9. Totaal lichamelijk onderzoek: omdat choroidaal maligne melanoom het meest waarschijnlijk via bloedcirculatie naar de lever wordt overgebracht, kan echografie van de lever en leverscintigrafie controleren op tumormetastase. Evenzo zijn röntgenfoto's van de borst of CT-scans ook noodzakelijk.

Diagnose

Differentiële diagnose

Sclerale congestie: verwijst naar de expansie en congestie van de bloedvaten van de conjunctiva en sclera in sommige gevallen, met bleekheid en roodheid.

Het meest opvallende symptoom van ontstoken ogen is roodheid, bijvoorbeeld acute en chronische conjunctivitis, verschillende keratitis, iridocyclitis, scleritis, glaucoom en chemische brandwonden in de ogen.

Sclerale bloeding: verwijst naar de conjunctivale kleine bloedvatbreuk en bloeding is geconcentreerd onder de conjunctiva, die subconjunctivale bloeding wordt genoemd. De subconjunctivale bloeding heeft verschillende vormen en maten, vaak in de vorm van lamellen of knobbels, en beïnvloedt ook de globale conjunctiva in grote stukken. Een kleine hoeveelheid is helderrood en de hoeveelheid is paars, die meestal voorkomt in het gespleten gehemelte. Na verloop van tijd neigt het bloeden naar de limbus te bewegen en is er ook een concentratie van zwaartekracht onder de conjunctiva. De bloeding is eerst felrood of donkerrood en wordt later lichtgeel en verdwijnt uiteindelijk zonder sporen achter te laten.

Roodheid van de ogen: het is een manifestatie van congestie. De congestie van de oogbol is verdeeld in twee soorten: ondiep en diep. De eerste is helderrood, "conjunctivale hyperemie" genoemd, de laatste is donkerrood, "ciliaire congestie" genoemd. Beide hebben een "gemengde congestie". De verschillende congestie in deze gevallen is zeer zinvol bij het onderzoek en de diagnose van artsen, en het is ook een belangrijke basis voor het beoordelen van de ernst van oogziekten.

De conjunctiva wordt lichter of bleker: de conjunctiva wordt lichter of bleker. Wanneer de bloedarmoede anders is, wordt de conjunctiva lichter of bleker.

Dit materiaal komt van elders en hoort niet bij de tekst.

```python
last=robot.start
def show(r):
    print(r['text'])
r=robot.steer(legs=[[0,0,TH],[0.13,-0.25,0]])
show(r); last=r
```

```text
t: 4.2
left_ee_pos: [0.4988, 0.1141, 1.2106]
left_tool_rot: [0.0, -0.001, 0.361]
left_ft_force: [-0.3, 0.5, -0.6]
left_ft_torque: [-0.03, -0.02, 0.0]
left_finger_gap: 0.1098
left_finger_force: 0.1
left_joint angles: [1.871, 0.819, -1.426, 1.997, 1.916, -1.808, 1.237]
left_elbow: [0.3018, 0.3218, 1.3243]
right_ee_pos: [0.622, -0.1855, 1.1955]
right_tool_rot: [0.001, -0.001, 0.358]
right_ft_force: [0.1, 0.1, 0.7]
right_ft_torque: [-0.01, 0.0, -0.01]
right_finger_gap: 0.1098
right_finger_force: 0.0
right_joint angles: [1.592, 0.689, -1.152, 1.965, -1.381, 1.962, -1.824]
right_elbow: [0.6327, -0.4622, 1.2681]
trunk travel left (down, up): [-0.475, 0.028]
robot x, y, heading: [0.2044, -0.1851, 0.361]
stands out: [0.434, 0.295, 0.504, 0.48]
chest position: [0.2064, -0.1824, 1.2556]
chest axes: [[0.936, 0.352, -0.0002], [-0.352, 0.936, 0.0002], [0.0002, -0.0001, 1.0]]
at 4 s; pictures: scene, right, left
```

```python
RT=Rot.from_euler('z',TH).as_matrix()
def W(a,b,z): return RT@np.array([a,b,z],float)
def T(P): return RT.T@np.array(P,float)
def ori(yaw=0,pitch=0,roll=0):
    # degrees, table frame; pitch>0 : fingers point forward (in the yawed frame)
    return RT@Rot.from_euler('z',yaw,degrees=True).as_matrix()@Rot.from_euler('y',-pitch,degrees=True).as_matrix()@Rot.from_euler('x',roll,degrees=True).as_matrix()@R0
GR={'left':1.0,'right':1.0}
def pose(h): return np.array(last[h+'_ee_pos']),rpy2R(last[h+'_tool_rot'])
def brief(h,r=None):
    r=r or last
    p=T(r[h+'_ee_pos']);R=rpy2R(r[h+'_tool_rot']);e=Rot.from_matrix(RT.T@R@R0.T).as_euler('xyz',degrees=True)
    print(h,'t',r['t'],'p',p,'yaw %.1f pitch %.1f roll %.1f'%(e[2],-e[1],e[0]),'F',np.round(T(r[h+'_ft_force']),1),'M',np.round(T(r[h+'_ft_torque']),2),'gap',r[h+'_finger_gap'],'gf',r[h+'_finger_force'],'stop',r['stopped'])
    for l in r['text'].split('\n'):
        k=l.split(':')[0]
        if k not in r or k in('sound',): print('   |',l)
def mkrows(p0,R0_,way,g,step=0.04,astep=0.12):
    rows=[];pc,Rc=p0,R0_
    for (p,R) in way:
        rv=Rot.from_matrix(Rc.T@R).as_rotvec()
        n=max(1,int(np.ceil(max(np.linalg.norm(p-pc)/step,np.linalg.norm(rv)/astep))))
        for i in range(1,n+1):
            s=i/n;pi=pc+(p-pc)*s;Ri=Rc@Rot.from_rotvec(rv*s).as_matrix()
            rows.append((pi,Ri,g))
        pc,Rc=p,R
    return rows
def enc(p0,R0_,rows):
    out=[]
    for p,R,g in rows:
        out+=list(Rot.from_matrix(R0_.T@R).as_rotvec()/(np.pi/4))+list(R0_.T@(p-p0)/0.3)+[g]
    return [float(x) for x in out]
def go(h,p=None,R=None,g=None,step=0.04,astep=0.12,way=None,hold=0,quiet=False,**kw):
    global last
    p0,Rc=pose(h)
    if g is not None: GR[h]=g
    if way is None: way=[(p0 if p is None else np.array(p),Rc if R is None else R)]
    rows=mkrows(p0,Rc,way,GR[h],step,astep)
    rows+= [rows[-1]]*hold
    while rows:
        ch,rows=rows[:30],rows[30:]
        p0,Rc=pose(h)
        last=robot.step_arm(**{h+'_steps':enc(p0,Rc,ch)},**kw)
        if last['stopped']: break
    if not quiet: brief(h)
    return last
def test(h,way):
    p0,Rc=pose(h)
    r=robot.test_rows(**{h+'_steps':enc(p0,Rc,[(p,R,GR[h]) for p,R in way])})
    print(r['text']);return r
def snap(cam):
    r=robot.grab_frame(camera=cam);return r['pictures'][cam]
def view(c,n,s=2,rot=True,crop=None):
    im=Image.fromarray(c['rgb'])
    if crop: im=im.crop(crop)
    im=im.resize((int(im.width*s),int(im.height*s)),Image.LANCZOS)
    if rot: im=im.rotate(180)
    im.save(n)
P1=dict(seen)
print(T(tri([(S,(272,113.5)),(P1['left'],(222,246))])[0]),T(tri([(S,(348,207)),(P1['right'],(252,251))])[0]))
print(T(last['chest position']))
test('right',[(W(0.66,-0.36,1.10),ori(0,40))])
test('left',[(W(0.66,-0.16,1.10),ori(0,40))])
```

Het bindvlies is een zachte, gladde, transparante film die wordt aangebracht op het binnenoppervlak van het ooglid en het oogoppervlak. In normale levende organismen is het bindvlies rooskleurig en kunnen de diepe haarvaten erdoor worden waargenomen.

heeft dit artikel jou geholpen?

Het materiaal op deze site is bedoeld voor algemeen informatief gebruik en is niet bedoeld als medisch advies, waarschijnlijke diagnose of aanbevolen behandelingen.